Önemli olan gücün denetlenmesidir   

Hitit Üniversitesi İlahiyat Fakültesinden Prof. Dr. Mehmet Evkuran, TOKAD Tokat İl Temsilciliğinde “Kur’an ve Kelam” konulu bir konuşma yaptı.

Konuşmasının başında Ebu Hanife’nin hayatından örnekler vererek, “Ebu Hanife mezheplerin çıkışını görmüştür, bu nedenle onun gözlemleri bizim için önemlidir” dedi.

“Bizim bugünkü problemlerimiz bilişseldir. Daha çok ibadetle meşgul olup ruhbanlığa bürünmek sorunlarımız çözmez. Çözüm dünyayı aşağılayarak türbelere gitmek değildir, dünya sadece acı çekme yeri değildir, ruhbanlık bizde yoktur. Tarihin sıkışmışlığını aşmak için teori üretmemiz gerek. Geçmiş insanlara saygı duyalım derken, bugün beraber yaşamamız gereken insanlara hayatı zindan ediyoruz. Çözüm insanların ruhuna dokunabilen sanat ve teknolojiyi üretmektir. Hayatın tam ortasında olmak gerek, örneğin ticaret yaparken adil olmak gerek.” diyerek bugünkü insanın sorunlarını ortaya koydu.

Evkuran daha sonra şunları söyledi:

“Ebu Hanife’yi özel kılan şey, iktidarlıklarını kılıçlarla sağlayan, ulemaları öldüren Emeviler ve Abbasiler döneminde kadılık tekliflerini kabul etmemesidir. Ebu Hanife özgün duruşuyla iktidara karşı çıkmıştır. Fakat vefatından sonra çeşitli rivayetler atfedilerek Ebu Hanife resmen melekleştirilmiştir.

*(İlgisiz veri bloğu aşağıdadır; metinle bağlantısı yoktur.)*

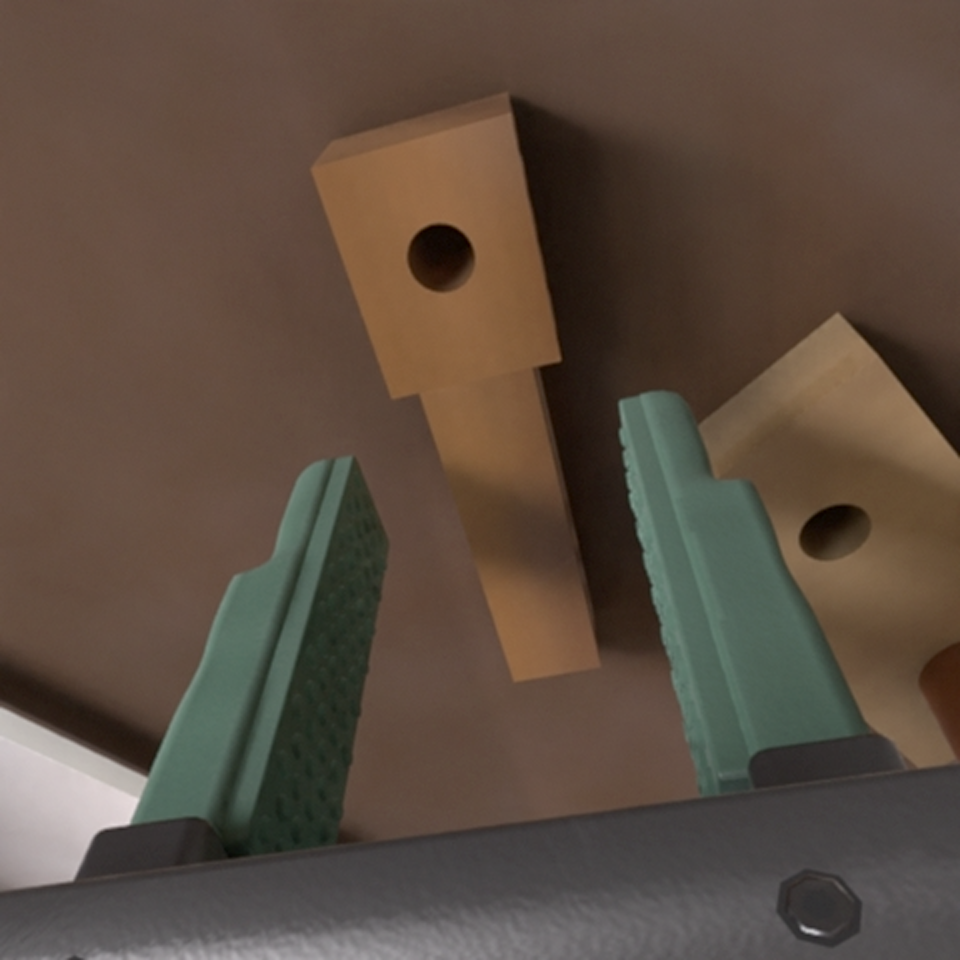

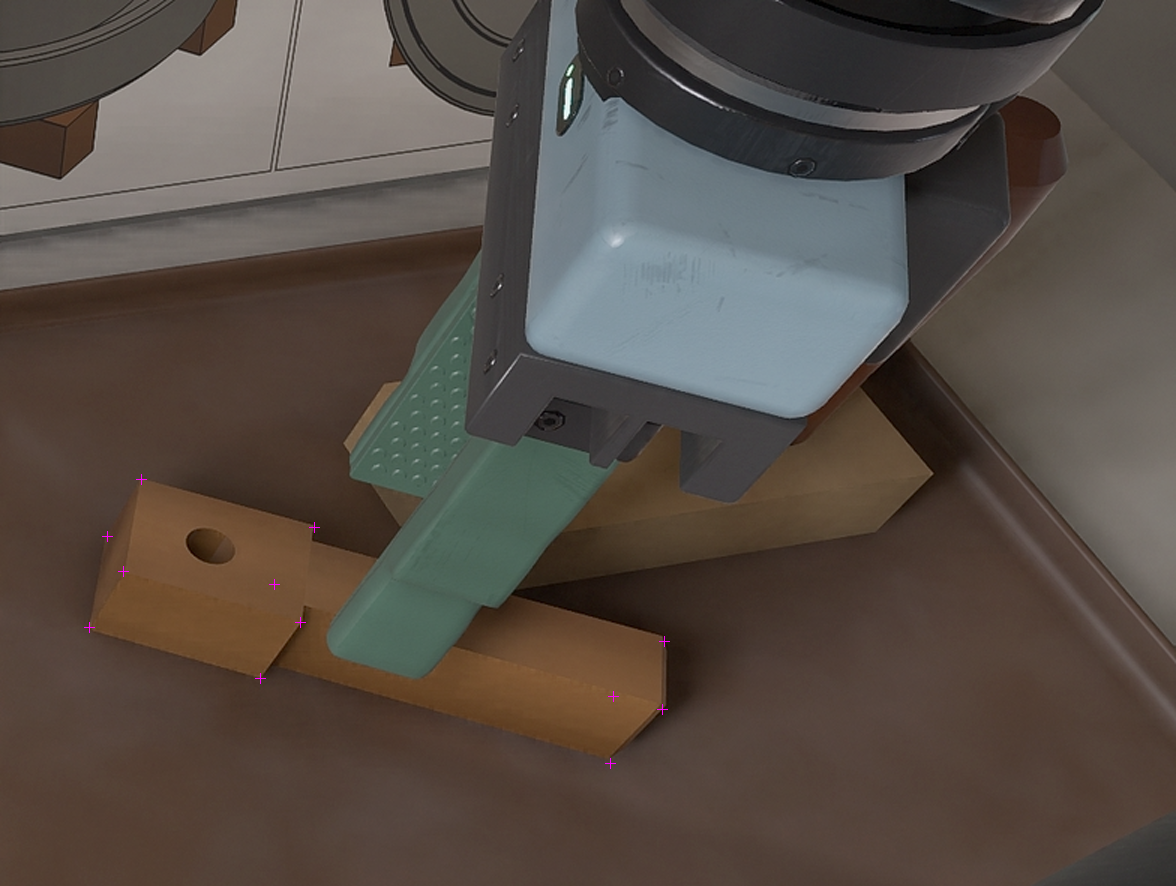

Dinler tarihinde Ateizmi göremeyiz. Mekkeli müşriklerde dindarlardı. İktidarlar söylemlerini dinleştirdiklerinde onlara karşı gelmek güçleşir. Dindarlaştırmak tehlikelidir. Ne yaparsa yapsın kendine bir kılıf bulur. İslam’da iktidarlar ulaşılabilir bir konumdadır, bugünkü iktidarlar da ulaşılabilir olmak zorundadırlar. Osmanlı döneminde Kur’an’ı beyaz kumaşa sarıp yukarı astılar çünkü okuyan insanlar aralarında tartışmaya başlıyordu. Âlimler bunun için ilmihal yazma yoluna gitmişlerdir. Bizim esnek düşünmemiz ve dogmatik insanlardan uzak durmamız gerekir.

İlk kelam tartışmasının konusu kaderdir. Kelamla bulanmış bir zihin Kuran’ı anlamakta güçlük çeker. Eğer çok gelenekçi olacaksınız bütün âlimlerin görüşlerini okuyun. Bugün eğer senin din anlayışın çocuğuna cazip gelmiyorsa kendini check edeceksin. Hakikati Kureyş’in elinden almamız lazım. Sonsuza kadar Kerbela’yı tartışamayız. Kader deyince tarihi aklamış olmayız. Siyasi olarak bizim gibi düşünmeyen insanları tekfir edemeyiz. Her şeyi iman-küfür olarak değerlendiremeyiz.”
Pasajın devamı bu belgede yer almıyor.